"O livro dos gatos práticos do velho gambá", um clássico infantil de T.S. Eliot, surge agora renovado numa irrepreensível tradução de Daniel Jonas. A edição é da Assírio & Alvim.
Corpo do artigo
Não é em vão que os poetas parecem gostar tanto de gatos (já o inverso é outra história...): o mistério que cada um deles carrega torna-os mensageiros especiais de uma qualquer divindade secreta que nunca nos é revelada na plenitude, por mais esforços que façamos nesse sentido (e nos outros também). Magnânimos e indolentes, mas nunca servis, conservam todas as virtudes dos homens sem os seus vícios, como escreveu Lord Byron: "beleza sem vaidade, força sem insolência, coragem sem ferocidade".
A justa fama destes felinos como os mais literários dos animais tem em T.S. Eliot um dos seus grandes cultores. Os poemas aparentemente despretensiosos que escreveu para amigos e familiares - enviados por carta durante logos meses - granjearam uma popularidade tal que a sua publicação em livro, no ano de 1939, foi quase uma inevitabilidade. Assim como o imenso acolhimento registado, surpreendente até o próprio poeta e ensaísta naturalizado britânico em 1927.
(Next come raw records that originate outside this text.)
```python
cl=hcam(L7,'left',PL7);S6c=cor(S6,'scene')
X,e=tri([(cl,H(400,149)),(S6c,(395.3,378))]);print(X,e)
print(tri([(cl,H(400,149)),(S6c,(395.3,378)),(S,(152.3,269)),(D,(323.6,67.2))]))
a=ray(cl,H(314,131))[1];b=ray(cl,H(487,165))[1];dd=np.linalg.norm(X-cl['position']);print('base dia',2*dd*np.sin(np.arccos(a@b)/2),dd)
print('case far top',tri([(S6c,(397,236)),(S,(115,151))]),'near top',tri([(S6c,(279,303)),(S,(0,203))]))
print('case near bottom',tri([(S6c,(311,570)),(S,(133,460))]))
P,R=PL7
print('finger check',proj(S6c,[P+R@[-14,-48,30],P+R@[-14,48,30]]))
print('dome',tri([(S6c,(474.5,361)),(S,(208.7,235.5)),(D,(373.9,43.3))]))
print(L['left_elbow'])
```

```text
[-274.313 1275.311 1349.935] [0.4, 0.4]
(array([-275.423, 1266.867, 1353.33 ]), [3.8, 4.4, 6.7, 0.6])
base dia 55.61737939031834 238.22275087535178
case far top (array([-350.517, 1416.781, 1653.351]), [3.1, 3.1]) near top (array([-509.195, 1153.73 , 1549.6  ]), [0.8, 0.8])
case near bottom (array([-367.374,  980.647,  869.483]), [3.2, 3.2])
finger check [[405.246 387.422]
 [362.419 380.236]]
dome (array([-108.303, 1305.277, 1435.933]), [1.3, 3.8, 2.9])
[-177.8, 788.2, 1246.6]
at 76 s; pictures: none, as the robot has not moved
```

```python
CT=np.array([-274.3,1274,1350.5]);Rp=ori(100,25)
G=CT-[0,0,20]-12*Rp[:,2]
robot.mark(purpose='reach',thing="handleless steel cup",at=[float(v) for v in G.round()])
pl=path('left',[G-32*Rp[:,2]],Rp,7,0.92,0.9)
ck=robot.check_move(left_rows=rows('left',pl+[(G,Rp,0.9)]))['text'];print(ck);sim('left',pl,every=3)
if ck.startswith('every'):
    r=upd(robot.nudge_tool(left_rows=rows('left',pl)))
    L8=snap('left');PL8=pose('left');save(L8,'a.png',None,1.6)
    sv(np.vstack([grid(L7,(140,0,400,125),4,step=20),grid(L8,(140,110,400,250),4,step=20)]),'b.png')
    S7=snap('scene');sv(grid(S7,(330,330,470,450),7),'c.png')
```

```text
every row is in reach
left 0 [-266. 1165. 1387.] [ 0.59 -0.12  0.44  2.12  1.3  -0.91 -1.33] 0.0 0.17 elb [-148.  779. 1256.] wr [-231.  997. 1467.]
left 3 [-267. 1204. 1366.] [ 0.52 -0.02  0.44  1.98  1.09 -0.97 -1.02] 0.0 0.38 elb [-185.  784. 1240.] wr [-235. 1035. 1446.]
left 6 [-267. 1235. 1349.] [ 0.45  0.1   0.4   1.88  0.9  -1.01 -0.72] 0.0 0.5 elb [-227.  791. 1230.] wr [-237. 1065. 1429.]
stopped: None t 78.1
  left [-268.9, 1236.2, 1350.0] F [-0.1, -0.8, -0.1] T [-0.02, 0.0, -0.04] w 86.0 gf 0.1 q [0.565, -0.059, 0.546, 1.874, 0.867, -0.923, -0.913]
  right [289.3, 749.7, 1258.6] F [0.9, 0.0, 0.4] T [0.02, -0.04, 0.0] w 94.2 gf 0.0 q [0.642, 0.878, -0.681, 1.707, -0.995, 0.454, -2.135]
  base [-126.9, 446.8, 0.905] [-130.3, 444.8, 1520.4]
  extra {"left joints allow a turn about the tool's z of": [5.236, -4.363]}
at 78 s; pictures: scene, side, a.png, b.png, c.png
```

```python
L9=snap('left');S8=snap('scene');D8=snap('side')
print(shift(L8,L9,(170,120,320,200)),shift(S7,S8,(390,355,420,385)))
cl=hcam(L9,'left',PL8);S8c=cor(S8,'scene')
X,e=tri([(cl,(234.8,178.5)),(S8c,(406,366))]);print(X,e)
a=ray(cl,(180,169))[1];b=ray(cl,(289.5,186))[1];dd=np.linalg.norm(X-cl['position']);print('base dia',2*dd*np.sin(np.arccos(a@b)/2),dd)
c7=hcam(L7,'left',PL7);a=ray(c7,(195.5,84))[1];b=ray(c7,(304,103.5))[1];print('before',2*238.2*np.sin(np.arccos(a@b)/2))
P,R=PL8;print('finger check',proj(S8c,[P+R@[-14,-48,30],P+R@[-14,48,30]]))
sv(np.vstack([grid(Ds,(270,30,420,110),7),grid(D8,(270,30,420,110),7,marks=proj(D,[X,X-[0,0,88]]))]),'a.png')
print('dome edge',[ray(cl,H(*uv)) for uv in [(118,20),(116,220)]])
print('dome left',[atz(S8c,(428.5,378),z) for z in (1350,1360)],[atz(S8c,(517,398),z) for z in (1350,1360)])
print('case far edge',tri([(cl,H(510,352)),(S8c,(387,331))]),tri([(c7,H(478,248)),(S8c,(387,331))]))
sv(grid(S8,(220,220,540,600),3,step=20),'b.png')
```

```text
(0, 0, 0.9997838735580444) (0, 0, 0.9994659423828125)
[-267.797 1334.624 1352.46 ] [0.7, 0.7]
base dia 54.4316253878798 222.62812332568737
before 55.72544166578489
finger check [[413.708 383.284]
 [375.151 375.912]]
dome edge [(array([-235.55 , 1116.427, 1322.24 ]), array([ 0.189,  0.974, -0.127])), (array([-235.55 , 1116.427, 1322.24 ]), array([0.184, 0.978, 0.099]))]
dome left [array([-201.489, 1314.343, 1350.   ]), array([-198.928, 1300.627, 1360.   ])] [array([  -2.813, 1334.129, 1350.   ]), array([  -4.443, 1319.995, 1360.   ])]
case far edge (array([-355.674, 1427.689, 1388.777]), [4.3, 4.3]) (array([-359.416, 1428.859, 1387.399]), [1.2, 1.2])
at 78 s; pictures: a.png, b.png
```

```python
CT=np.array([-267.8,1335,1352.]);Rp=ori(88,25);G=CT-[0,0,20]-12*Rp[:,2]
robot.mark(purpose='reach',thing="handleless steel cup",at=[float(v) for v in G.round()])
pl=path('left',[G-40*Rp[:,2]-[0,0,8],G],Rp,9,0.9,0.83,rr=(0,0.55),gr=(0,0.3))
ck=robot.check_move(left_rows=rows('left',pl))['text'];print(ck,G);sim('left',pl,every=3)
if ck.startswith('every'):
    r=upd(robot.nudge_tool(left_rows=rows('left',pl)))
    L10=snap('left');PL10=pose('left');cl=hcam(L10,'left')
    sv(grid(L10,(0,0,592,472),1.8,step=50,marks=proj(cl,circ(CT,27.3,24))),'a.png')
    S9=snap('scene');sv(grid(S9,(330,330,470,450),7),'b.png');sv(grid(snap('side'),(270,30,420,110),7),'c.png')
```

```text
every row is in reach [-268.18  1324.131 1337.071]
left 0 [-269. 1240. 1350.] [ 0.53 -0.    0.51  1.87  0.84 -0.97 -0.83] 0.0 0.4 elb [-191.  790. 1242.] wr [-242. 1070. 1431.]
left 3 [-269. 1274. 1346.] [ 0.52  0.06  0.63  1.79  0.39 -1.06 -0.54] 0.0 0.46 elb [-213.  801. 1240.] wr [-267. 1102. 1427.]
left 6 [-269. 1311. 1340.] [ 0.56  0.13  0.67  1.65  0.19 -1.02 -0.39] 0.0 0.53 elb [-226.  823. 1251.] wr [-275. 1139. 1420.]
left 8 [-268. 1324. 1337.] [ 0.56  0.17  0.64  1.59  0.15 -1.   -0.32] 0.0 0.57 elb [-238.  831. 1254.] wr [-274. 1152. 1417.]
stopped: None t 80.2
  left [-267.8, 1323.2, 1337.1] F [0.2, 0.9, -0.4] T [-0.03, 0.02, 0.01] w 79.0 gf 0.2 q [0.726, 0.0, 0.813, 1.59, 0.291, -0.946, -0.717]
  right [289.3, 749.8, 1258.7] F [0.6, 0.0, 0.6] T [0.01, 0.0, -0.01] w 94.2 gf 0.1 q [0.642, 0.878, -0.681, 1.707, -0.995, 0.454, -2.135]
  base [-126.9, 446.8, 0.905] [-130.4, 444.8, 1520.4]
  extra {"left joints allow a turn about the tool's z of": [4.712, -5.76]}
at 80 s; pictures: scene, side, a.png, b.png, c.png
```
Nesta dezena e meia de poemas fortemente marcados pela musicalidade e pelo ritmo, os gatos assumem a sua condição de senhores do universo. Tão poderosos que são até capazes de transmitir a ilusão contrária, para grande contentamento nosso.
Como o Rão Tão Estirão, um dos felpudos protagonistas destas histórias: "Se lhe ofereceres faisão, diz que prefere tetraz/Se num apartamento o pões, querias mais mansão/E se o pões na mansão, queria apartamento, aliás/Se lhe deres um ratinho antes pede um ratão/E antes um ratinho se um ratão alguém lhe traz/Curioso Gato o Rão Tão Estirão/E não adianta nada reclamar/Pois há de dar/Por onde der/E não adianta, nada a fazer".
Muitas outras estirpes de gatos se espreguiçam pelos poemas. Gatos como Mungojerrie e Rumpelteazer, "palhaços chalupas, funâmbulos e acrobatas, cómicos manhosos"; Tigrunho, "um gato do mais bravo dos que vão pró alto mar", ou Macavity, "gato-mistério" que consegue ter sempre o álibi perfeito à hora do crime.
Muito distintos, afinal do cão, que "por não ter orgulho" "é tratado abaixo de um", como escreve Eliot.
Para a excelência deste volume contribui em muito a tradução de Daniel Jonas, capaz de transportar para o idioma pátrio a agilidade linguística e a fluência narrativa originais.